K-Cultureの勢いと日本の課題
近年、韓国文化の影響力が世界中で急速に高まり、特に化粧品やデジタルコンテンツの輸出が注目されています。グローバルな舞台での成功を収めている韓国のK-Cultureは、特に化粧品輸出で世界第2位に立ち、2025年の第1四半期には36億ドルを超える見込みです。この勢いを背景に、講演に参加したCrit Venturesの創業者であるジェジュン・ソン氏が、K-Cultureの輸出戦略や日本との比較についての見解を共有しました。
韓国と日本のIPモデルの違い
ソン氏は、日本と韓国のコンテンツ輸出モデルの違いを明確にしました。日本のモデルは「クラフト先行・スケール後」方式です。つまり、原作となる漫画を創作し、アニメやゲームへと展開していく形をとります。一方、韓国は「スケール先行・クラフト後」のアプローチを取っています。韓国では、素人がWeb小説を投稿し、その中から課金要素を持つものがWebtoonとして成長し、更にNetflixドラマやゲームに展開する流れを構築しています。この結果、質の高いコンテンツを効率的にスケールさせることが可能になっています。
実績が示すK-Cultureの強さ
具体的な数字をもとに、韓国の成功を裏付けるいくつかのK-Culture関連のデータを紹介します。Netflixでの韓国コンテンツの視聴は、世界の約8%に達し中でも『イカゲーム シーズン2』が8.4億時間視聴されています。また、K-popは世界的に人気が高まり、Spotifyのストリーミングサービスでは過去5年間で362%の成長率を記録しました。

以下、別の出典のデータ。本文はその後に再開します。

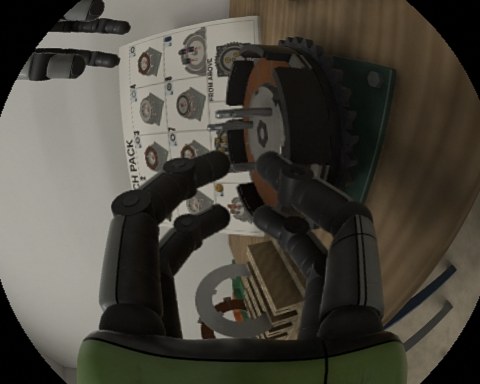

一方、日本のデジタル漫画アプリ「ピッコマ」は海外での売上が6億ドルを超え、韓国が成し遂げた新たな市場を切り開いています。ここで特筆すべきは、韓国のWebtoonが世界市場で78億ドルを達成したことです。これは彼らの独自の課金フォーマットが功を奏した結果です。
ソン氏が提案する日本企業向けの新戦略
ソン氏は、日本の企業に向けて、K-Culture輸出を加速させるための5つの原則を提案しました。まずはアマチュア・ファースト・プラットフォームを作ること、次にデータ駆動型プロダクションの構築、そしてタレントのシステム化を進めるべきです。また、決済層の所有と初日からのローカライズ設計も重要です。これらの原則に従うことで、日本企業もグローバル市場で成功を収める可能性が高まります。
AI時代の新しい局面
さらに、ソン氏は最新の動向としてAIの導入にも触れました。AI時代では、アートやコンテンツが新たな形で市場に登場する可能性があり、韓国のスタートアップがその最前線にいると強調しました。日本企業もこの流れに参加できるポテンシャルを持っていると言えます。
まとめ
K-Cultureの影響力はますます増しており、日本企業にとってもこれをいかに取り入れるかが今後の成長の鍵となるでしょう。ソン氏の講演はその具体的な道筋を示しており、K-Cultureの成功が日本のカルチャーにも取り入れられ、さらなる進化が期待されます。